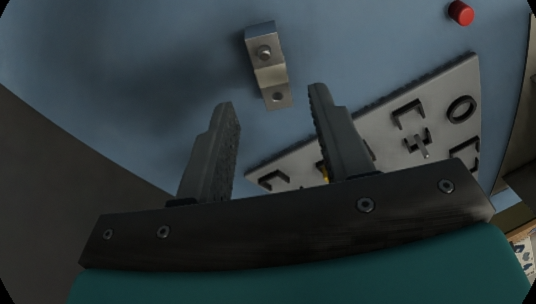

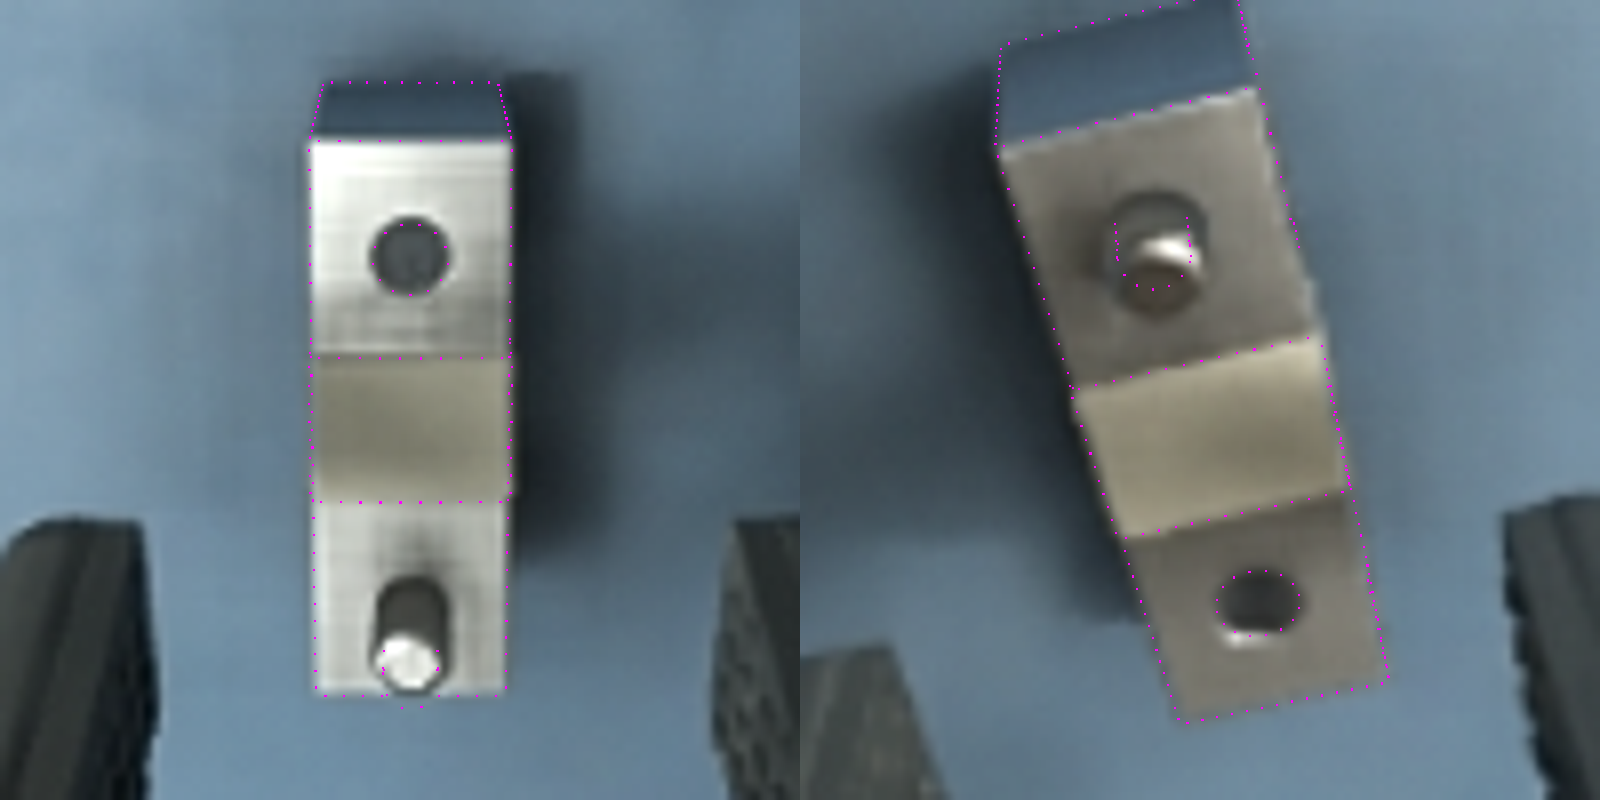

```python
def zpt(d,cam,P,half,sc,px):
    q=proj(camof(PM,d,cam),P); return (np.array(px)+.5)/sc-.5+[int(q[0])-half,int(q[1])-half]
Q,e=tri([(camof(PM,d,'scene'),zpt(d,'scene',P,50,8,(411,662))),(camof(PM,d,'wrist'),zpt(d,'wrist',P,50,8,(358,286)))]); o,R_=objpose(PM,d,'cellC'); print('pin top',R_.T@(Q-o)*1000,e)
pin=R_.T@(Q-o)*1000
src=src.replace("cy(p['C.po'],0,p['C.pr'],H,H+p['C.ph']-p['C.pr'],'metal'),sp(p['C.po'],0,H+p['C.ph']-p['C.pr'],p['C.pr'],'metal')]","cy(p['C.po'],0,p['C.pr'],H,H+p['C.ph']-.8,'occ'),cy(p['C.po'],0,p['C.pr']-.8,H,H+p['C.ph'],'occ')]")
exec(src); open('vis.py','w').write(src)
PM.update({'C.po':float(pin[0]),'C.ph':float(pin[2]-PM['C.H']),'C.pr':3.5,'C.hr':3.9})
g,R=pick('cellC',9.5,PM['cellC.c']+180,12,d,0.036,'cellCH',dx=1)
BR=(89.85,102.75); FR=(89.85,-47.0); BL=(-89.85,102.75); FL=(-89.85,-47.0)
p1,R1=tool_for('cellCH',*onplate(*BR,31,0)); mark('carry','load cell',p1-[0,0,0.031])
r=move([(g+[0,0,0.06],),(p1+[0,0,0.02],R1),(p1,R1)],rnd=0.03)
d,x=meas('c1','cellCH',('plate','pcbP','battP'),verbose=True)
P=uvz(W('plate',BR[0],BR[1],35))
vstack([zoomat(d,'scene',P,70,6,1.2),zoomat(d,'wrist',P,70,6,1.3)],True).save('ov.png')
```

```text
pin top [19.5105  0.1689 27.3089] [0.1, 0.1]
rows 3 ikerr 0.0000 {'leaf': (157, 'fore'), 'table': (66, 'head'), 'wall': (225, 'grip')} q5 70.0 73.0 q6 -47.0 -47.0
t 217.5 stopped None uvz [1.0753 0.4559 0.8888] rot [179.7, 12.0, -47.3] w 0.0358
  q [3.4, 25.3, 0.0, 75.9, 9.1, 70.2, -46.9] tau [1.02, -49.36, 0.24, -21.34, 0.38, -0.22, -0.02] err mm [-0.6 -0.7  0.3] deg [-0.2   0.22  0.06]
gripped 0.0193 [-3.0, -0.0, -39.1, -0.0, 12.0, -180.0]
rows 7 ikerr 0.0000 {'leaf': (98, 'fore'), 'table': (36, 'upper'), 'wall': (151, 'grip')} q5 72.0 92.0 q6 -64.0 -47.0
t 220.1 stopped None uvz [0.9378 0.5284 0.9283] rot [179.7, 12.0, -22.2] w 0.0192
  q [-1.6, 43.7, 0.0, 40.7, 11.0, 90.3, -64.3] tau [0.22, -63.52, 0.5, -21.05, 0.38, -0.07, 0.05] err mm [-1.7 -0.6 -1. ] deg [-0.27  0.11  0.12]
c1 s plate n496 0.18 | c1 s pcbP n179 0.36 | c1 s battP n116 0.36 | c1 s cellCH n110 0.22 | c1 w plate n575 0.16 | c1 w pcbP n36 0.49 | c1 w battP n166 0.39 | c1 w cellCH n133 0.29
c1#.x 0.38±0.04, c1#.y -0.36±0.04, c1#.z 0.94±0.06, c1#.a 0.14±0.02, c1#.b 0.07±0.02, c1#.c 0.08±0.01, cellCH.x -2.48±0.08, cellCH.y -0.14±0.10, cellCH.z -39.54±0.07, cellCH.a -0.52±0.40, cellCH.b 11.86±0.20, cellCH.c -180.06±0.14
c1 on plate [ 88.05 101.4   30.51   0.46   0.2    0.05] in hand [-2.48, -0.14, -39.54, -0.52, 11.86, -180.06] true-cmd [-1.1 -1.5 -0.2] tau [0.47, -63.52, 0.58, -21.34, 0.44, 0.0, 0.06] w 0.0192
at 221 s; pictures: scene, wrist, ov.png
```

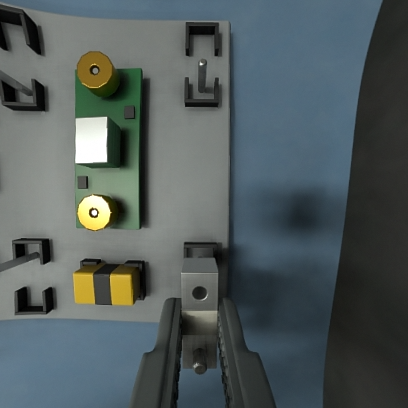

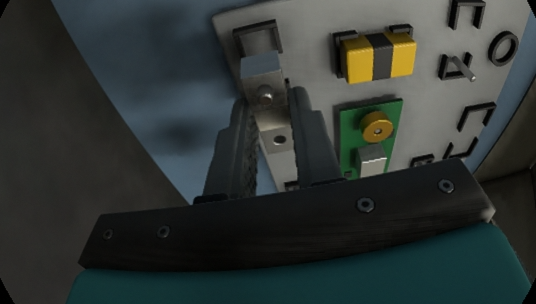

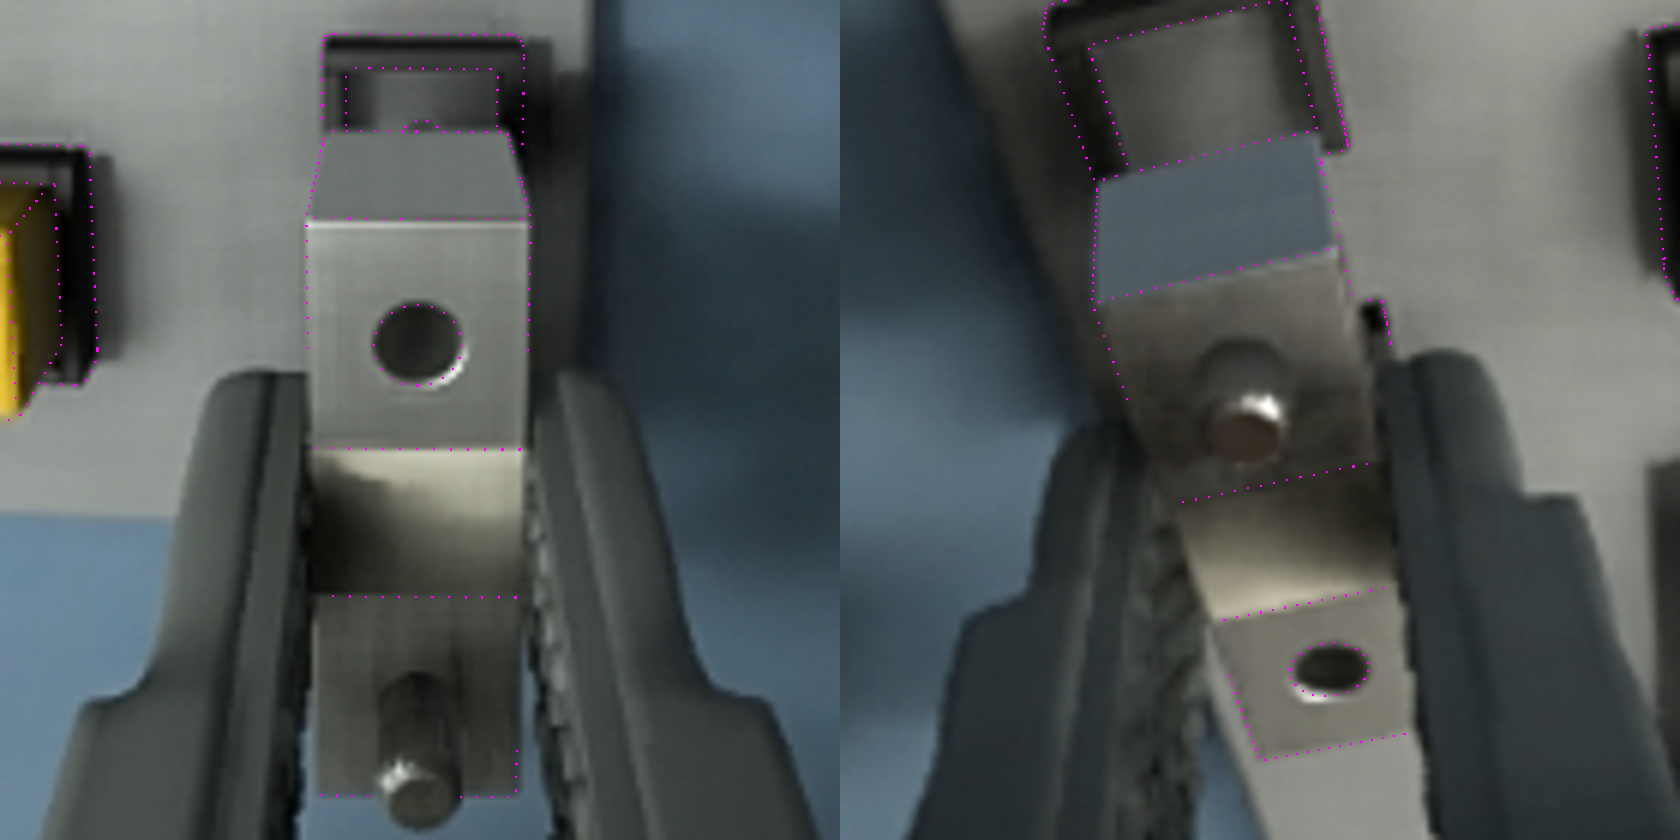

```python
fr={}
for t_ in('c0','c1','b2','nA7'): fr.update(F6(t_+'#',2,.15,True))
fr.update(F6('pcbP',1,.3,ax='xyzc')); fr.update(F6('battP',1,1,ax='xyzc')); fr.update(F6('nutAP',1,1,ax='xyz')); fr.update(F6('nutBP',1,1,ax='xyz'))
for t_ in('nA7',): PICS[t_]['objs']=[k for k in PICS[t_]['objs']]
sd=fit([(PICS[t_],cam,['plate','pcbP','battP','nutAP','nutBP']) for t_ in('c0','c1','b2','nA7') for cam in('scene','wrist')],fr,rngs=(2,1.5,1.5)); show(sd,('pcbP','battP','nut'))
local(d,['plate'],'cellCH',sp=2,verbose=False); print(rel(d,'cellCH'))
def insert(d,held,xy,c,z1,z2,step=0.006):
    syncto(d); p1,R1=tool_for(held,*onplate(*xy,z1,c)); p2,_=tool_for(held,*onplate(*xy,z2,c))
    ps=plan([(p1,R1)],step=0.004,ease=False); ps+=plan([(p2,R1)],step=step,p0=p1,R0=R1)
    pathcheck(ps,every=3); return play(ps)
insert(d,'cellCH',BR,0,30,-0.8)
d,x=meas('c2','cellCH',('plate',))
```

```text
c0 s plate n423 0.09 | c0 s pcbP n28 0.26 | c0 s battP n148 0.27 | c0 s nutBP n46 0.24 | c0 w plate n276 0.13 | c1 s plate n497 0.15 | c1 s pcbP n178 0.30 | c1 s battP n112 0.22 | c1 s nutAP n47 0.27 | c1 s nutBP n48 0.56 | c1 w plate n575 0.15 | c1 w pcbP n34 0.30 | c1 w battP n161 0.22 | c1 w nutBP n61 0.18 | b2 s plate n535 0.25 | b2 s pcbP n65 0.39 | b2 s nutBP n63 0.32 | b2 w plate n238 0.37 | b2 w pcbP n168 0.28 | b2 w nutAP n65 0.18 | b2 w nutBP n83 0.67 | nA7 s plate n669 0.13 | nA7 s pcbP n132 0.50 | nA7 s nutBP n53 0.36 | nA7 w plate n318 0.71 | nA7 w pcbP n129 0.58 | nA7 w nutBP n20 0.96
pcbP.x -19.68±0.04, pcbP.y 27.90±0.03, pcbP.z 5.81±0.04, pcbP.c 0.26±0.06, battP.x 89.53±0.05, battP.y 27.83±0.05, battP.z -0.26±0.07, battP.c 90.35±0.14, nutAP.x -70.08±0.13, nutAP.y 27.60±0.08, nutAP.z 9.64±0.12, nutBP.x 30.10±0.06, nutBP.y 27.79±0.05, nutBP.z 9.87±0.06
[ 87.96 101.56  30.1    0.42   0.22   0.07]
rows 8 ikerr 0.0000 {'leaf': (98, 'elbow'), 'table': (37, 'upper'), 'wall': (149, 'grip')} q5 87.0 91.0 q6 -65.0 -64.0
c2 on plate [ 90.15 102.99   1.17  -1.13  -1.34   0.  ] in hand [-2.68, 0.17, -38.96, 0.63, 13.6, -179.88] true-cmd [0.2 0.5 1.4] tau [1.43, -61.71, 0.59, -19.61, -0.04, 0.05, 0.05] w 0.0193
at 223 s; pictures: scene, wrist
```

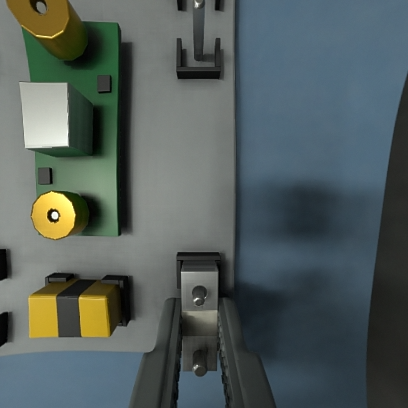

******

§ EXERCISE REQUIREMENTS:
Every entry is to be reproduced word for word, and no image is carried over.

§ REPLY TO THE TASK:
```python
def zpt(d,cam,P,half,sc,px):
    q=proj(camof(PM,d,cam),P); return (np.array(px)+.5)/sc-.5+[int(q[0])-half,int(q[1])-half]
Q,e=tri([(camof(PM,d,'scene'),zpt(d,'scene',P,50,8,(411,662))),(camof(PM,d,'wrist'),zpt(d,'wrist',P,50,8,(358,286)))]); o,R_=objpose(PM,d,'cellC'); print('pin top',R_.T@(Q-o)*1000,e)
pin=R_.T@(Q-o)*1000
src=src.replace("cy(p['C.po'],0,p['C.pr'],H,H+p['C.ph']-p['C.pr'],'metal'),sp(p['C.po'],0,H+p['C.ph']-p['C.pr'],p['C.pr'],'metal')]","cy(p['C.po'],0,p['C.pr'],H,H+p['C.ph']-.8,'occ'),cy(p['C.po'],0,p['C.pr']-.8,H,H+p['C.ph'],'occ')]")
exec(src); open('vis.py','w').write(src)
PM.update({'C.po':float(pin[0]),'C.ph':float(pin[2]-PM['C.H']),'C.pr':3.5,'C.hr':3.9})
g,R=pick('cellC',9.5,PM['cellC.c']+180,12,d,0.036,'cellCH',dx=1)
BR=(89.85,102.75); FR=(89.85,-47.0); BL=(-89.85,102.75); FL=(-89.85,-47.0)
p1,R1=tool_for('cellCH',*onplate(*BR,31,0)); mark('carry','load cell',p1-[0,0,0.031])
r=move([(g+[0,0,0.06],),(p1+[0,0,0.02],R1),(p1,R1)],rnd=0.03)
d,x=meas('c1','cellCH',('plate','pcbP','battP'),verbose=True)
P=uvz(W('plate',BR[0],BR[1],35))
vstack([zoomat(d,'scene',P,70,6,1.2),zoomat(d,'wrist',P,70,6,1.3)],True).save('ov.png')
```

```text
pin top [19.5105  0.1689 27.3089] [0.1, 0.1]
rows 3 ikerr 0.0000 {'leaf': (157, 'fore'), 'table': (66, 'head'), 'wall': (225, 'grip')} q5 70.0 73.0 q6 -47.0 -47.0
t 217.5 stopped None uvz [1.0753 0.4559 0.8888] rot [179.7, 12.0, -47.3] w 0.0358
  q [3.4, 25.3, 0.0, 75.9, 9.1, 70.2, -46.9] tau [1.02, -49.36, 0.24, -21.34, 0.38, -0.22, -0.02] err mm [-0.6 -0.7  0.3] deg [-0.2   0.22  0.06]
gripped 0.0193 [-3.0, -0.0, -39.1, -0.0, 12.0, -180.0]
rows 7 ikerr 0.0000 {'leaf': (98, 'fore'), 'table': (36, 'upper'), 'wall': (151, 'grip')} q5 72.0 92.0 q6 -64.0 -47.0
t 220.1 stopped None uvz [0.9378 0.5284 0.9283] rot [179.7, 12.0, -22.2] w 0.0192
  q [-1.6, 43.7, 0.0, 40.7, 11.0, 90.3, -64.3] tau [0.22, -63.52, 0.5, -21.05, 0.38, -0.07, 0.05] err mm [-1.7 -0.6 -1. ] deg [-0.27  0.11  0.12]
c1 s plate n496 0.18 | c1 s pcbP n179 0.36 | c1 s battP n116 0.36 | c1 s cellCH n110 0.22 | c1 w plate n575 0.16 | c1 w pcbP n36 0.49 | c1 w battP n166 0.39 | c1 w cellCH n133 0.29
c1#.x 0.38±0.04, c1#.y -0.36±0.04, c1#.z 0.94±0.06, c1#.a 0.14±0.02, c1#.b 0.07±0.02, c1#.c 0.08±0.01, cellCH.x -2.48±0.08, cellCH.y -0.14±0.10, cellCH.z -39.54±0.07, cellCH.a -0.52±0.40, cellCH.b 11.86±0.20, cellCH.c -180.06±0.14
c1 on plate [ 88.05 101.4   30.51   0.46   0.2    0.05] in hand [-2.48, -0.14, -39.54, -0.52, 11.86, -180.06] true-cmd [-1.1 -1.5 -0.2] tau [0.47, -63.52, 0.58, -21.34, 0.44, 0.0, 0.06] w 0.0192
at 221 s; pictures: scene, wrist, ov.png
```




```python
fr={}
for t_ in('c0','c1','b2','nA7'): fr.update(F6(t_+'#',2,.15,True))
fr.update(F6('pcbP',1,.3,ax='xyzc')); fr.update(F6('battP',1,1,ax='xyzc')); fr.update(F6('nutAP',1,1,ax='xyz')); fr.update(F6('nutBP',1,1,ax='xyz'))
for t_ in('nA7',): PICS[t_]['objs']=[k for k in PICS[t_]['objs']]
sd=fit([(PICS[t_],cam,['plate','pcbP','battP','nutAP','nutBP']) for t_ in('c0','c1','b2','nA7') for cam in('scene','wrist')],fr,rngs=(2,1.5,1.5)); show(sd,('pcbP','battP','nut'))
local(d,['plate'],'cellCH',sp=2,verbose=False); print(rel(d,'cellCH'))
def insert(d,held,xy,c,z1,z2,step=0.006):
    syncto(d); p1,R1=tool_for(held,*onplate(*xy,z1,c)); p2,_=tool_for(held,*onplate(*xy,z2,c))
    ps=plan([(p1,R1)],step=0.004,ease=False); ps+=plan([(p2,R1)],step=step,p0=p1,R0=R1)
    pathcheck(ps,every=3); return play(ps)
insert(d,'cellCH',BR,0,30,-0.8)
d,x=meas('c2','cellCH',('plate',))
```

```text
c0 s plate n423 0.09 | c0 s pcbP n28 0.26 | c0 s battP n148 0.27 | c0 s nutBP n46 0.24 | c0 w plate n276 0.13 | c1 s plate n497 0.15 | c1 s pcbP n178 0.30 | c1 s battP n112 0.22 | c1 s nutAP n47 0.27 | c1 s nutBP n48 0.56 | c1 w plate n575 0.15 | c1 w pcbP n34 0.30 | c1 w battP n161 0.22 | c1 w nutBP n61 0.18 | b2 s plate n535 0.25 | b2 s pcbP n65 0.39 | b2 s nutBP n63 0.32 | b2 w plate n238 0.37 | b2 w pcbP n168 0.28 | b2 w nutAP n65 0.18 | b2 w nutBP n83 0.67 | nA7 s plate n669 0.13 | nA7 s pcbP n132 0.50 | nA7 s nutBP n53 0.36 | nA7 w plate n318 0.71 | nA7 w pcbP n129 0.58 | nA7 w nutBP n20 0.96
pcbP.x -19.68±0.04, pcbP.y 27.90±0.03, pcbP.z 5.81±0.04, pcbP.c 0.26±0.06, battP.x 89.53±0.05, battP.y 27.83±0.05, battP.z -0.26±0.07, battP.c 90.35±0.14, nutAP.x -70.08±0.13, nutAP.y 27.60±0.08, nutAP.z 9.64±0.12, nutBP.x 30.10±0.06, nutBP.y 27.79±0.05, nutBP.z 9.87±0.06
[ 87.96 101.56  30.1    0.42   0.22   0.07]
rows 8 ikerr 0.0000 {'leaf': (98, 'elbow'), 'table': (37, 'upper'), 'wall': (149, 'grip')} q5 87.0 91.0 q6 -65.0 -64.0
c2 on plate [ 90.15 102.99   1.17  -1.13  -1.34   0.  ] in hand [-2.68, 0.17, -38.96, 0.63, 13.6, -179.88] true-cmd [0.2 0.5 1.4] tau [1.43, -61.71, 0.59, -19.61, -0.04, 0.05, 0.05] w 0.0193
at 223 s; pictures: scene, wrist
```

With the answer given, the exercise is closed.